Diane, that party at Carlton House would certainly be something to see. Let’s invent a time machine and crash the party!! I might get sad about the fish, though.
I’d like to celebrate King Alfred’s birthday for producing the first ever books in the English language. And I would celebrate it like a debut book launch party for a publisher.
Hmmm. A party at Almack’s sounds nice. I think I would love to have a birthday party for Byron. It would have to be a huge, ornate garden party with torches lit so that it could go well into the night.
Hmm…I’m up to my ears in Wellington biographies because he features big in my WIP, so I think I’d pick him. Only instead of throwing him a party I’d rather just take him out for a nice dinner and pick his brain.
“I think I would love to have a birthday party for Byron. It would have to be a huge, ornate garden party with torches lit so that it could go well into the night.”
We could invite Caroline Lamb, too!

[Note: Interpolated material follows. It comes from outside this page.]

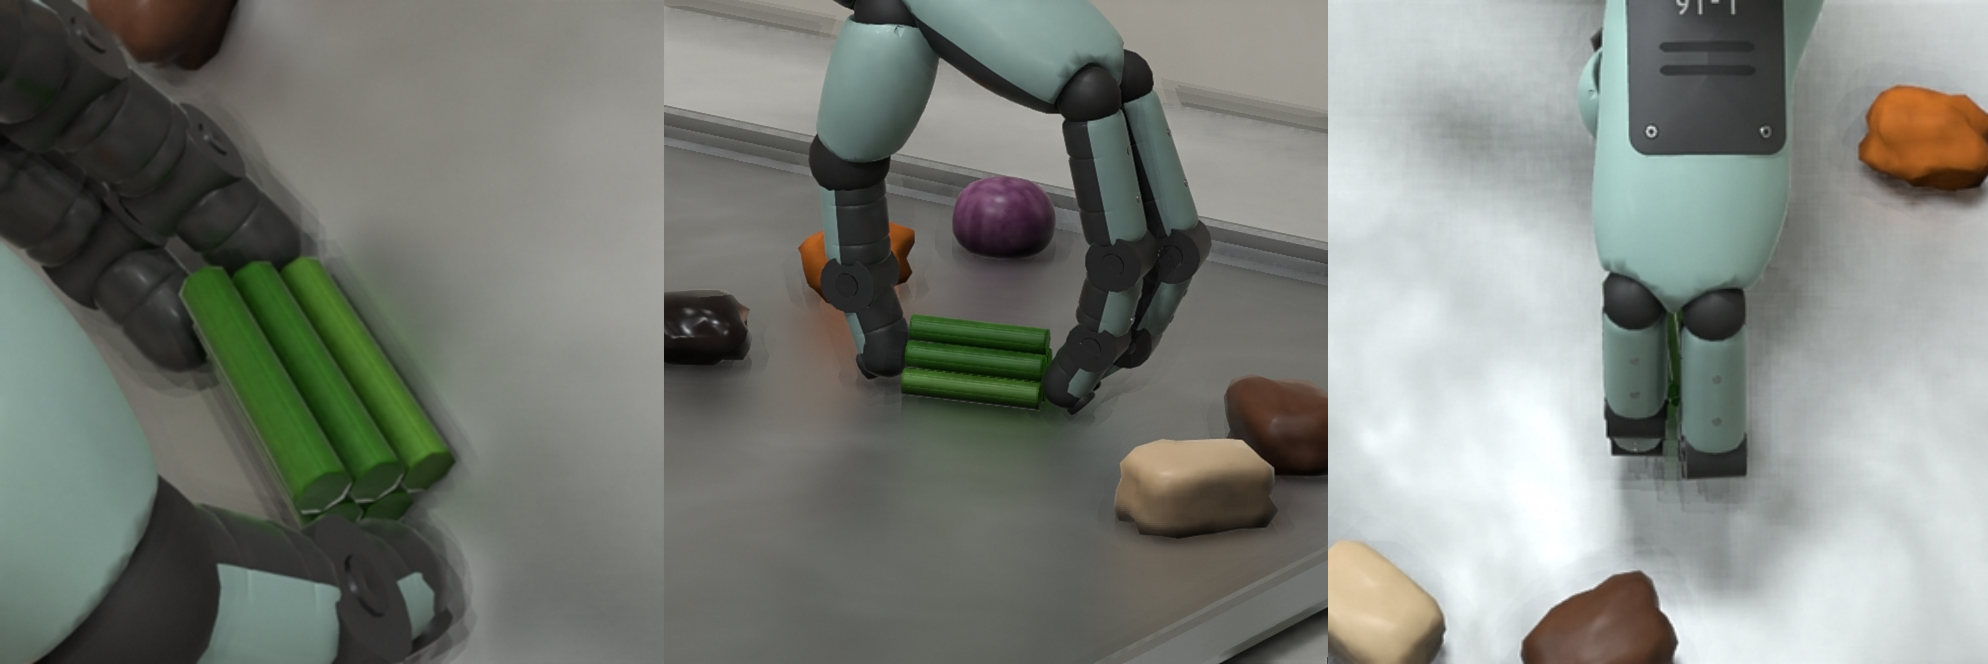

THAT would be interesting 🙂
Like Lois, I’d like to party with Albert Einstein. Though I fear we would argue about quantum mechanics.
And then there are a few brilliant 18th century types–Benjamin Franklin, Thomas Jefferson, Samuel Johnson, Voltaire…
Todd-who-would-get-them-all-a-fondue-set
How funny, I just wrote a post on Marie Antoinette on Friday over at my other blog Scandalous Women. Great Minds think alike! Since Marie Antoinette and I share a birthday (although I’m not 252) I think I would throw a joint bash for the two of us at some trendy club in Las Vegas, or at the Petit Trianon. And we would have Duran Duran and Elton John entertain us.